Борисенко был доволен, что теперь его семья устроена и за нее можно не беспокоиться. Сам он регулярно посещал врача, проводил амбулаторное лечение, жил и питался в профилактории аэрофлота, встречался со многими знакомыми летчиками.
Борисенко решил побывать в блокадном Ленинграде. На самолете Ли-2 прилетел его друг Василий Михайлович Лисиков. Они до воины работали и жили вместе, дружили семьями. И Евгений решил с ним слетать в блокадный город. Разрешение на это он получил.
Лисиков, в знак глубокого уважения, посадил Евгения на правое пилотское сиденье, и они улетели. В районе Окуловки, у железнодорожной станции Хвойная, находился полевой аэродром — узкая полоска вдоль железной дороги, почти незаметная с воздуха. Туда перебазировалась вся ленинградская авиалиния. Самолеты замаскированы в лесу, жилье рядом, в землянках, а с воздуха ничего почти незаметно.
Лисиков решил немного отклониться от курса и заглянуть на новую базу. Там у него было много друзей. Они не поверили своим глазам: все было в огне, горели и взрывались самолеты, пылали склады, лес, прилегающий к взлетной площадке, где размещались землянки, взлетная полоса разворочена воронками от бомб. Трагедия произошла всего несколько минут назад. Это был мощный налет вражеской авиации.
Секундная слабость Лисикова чуть было не привела к катастрофе: он бросил штурвал, и самолет «клюнул» носом. Долго еще не могли успокоиться Василий и весь экипаж, дальнейший путь продолжали в гробовом молчании.
Прижимаясь к лесу, они шли в сторону Ладожского озера, оттуда повернули на Ленинград. Они были первыми вестниками трагедии в Хвойном. Тяжела роль носителей плохих известий. Но хороших вестей в то трудное время почти не было.

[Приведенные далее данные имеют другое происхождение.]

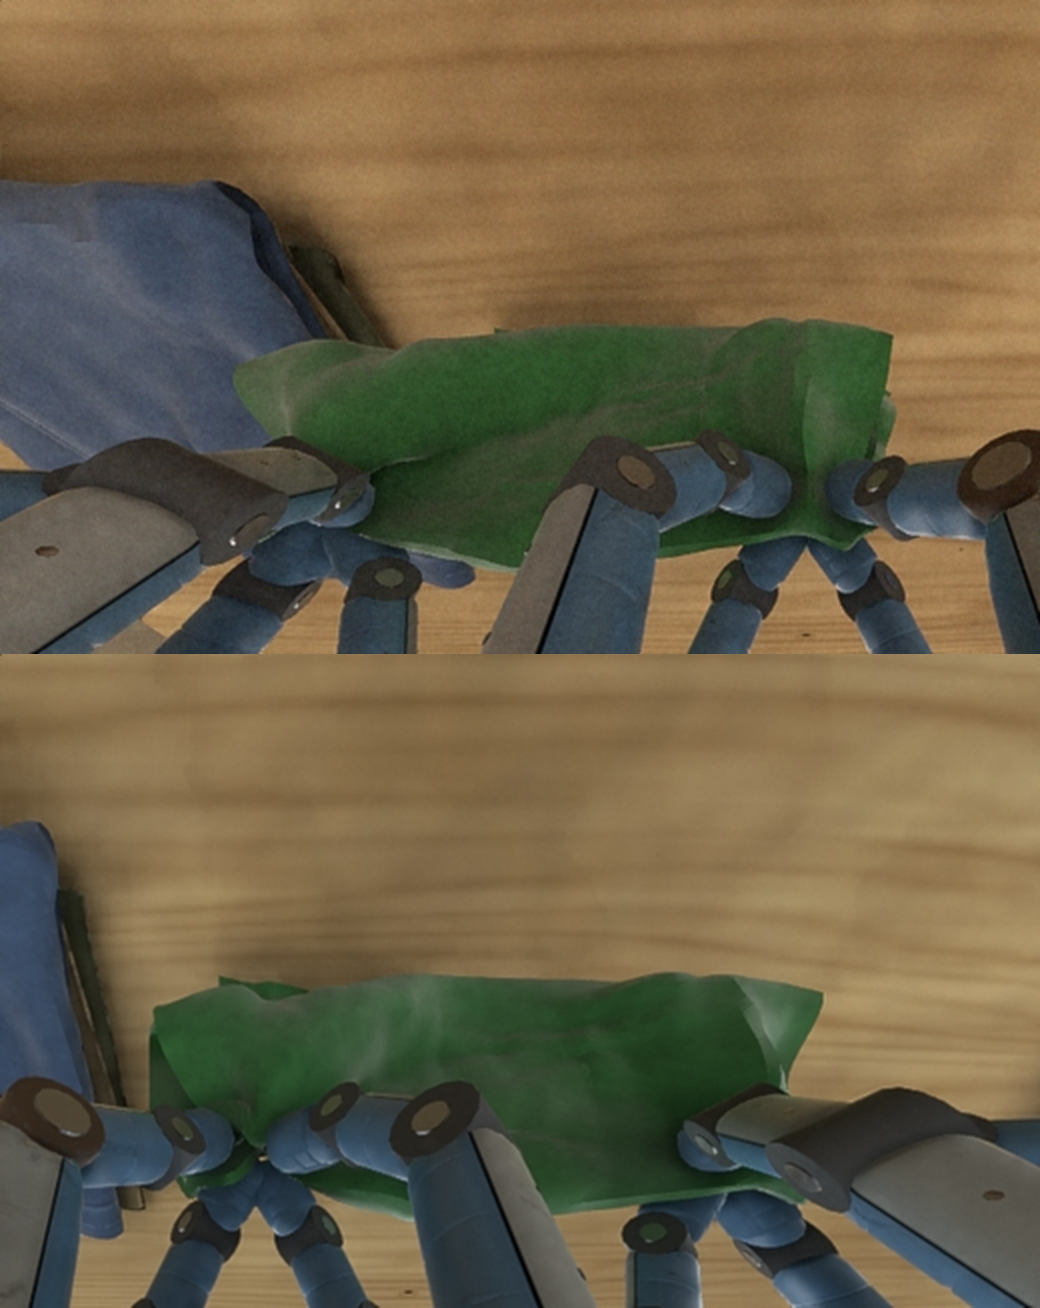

В ленинградском аэропорту Евгений встретил друзей, товарищей, знакомых. Радость встречи с друзьями и одновременно горечь от потерь вызывают в Душе особые чувства. Человек в подобной ситуации больше тянется к людям, дорожит старой дружбой, обретает новую. Дружба цементирует, сплачивает людей на борьбу. В борьбе, в сражениях с врагом за общее дело в человеке проявляются такие качества, о которых он раньше и не подозревал: решимость, смелость, отвага, мужество, готовность грудью встать за правое дело. Дружба и любовь — стимул борьбы: есть за кого бороться, есть за что сражаться. Только боевая дружба и благородные цели делают людей сильными, смелыми, непобедимыми.
Сказано это не для красного словца. Пусть это будет прологом к тому, о чем будет рассказано впереди.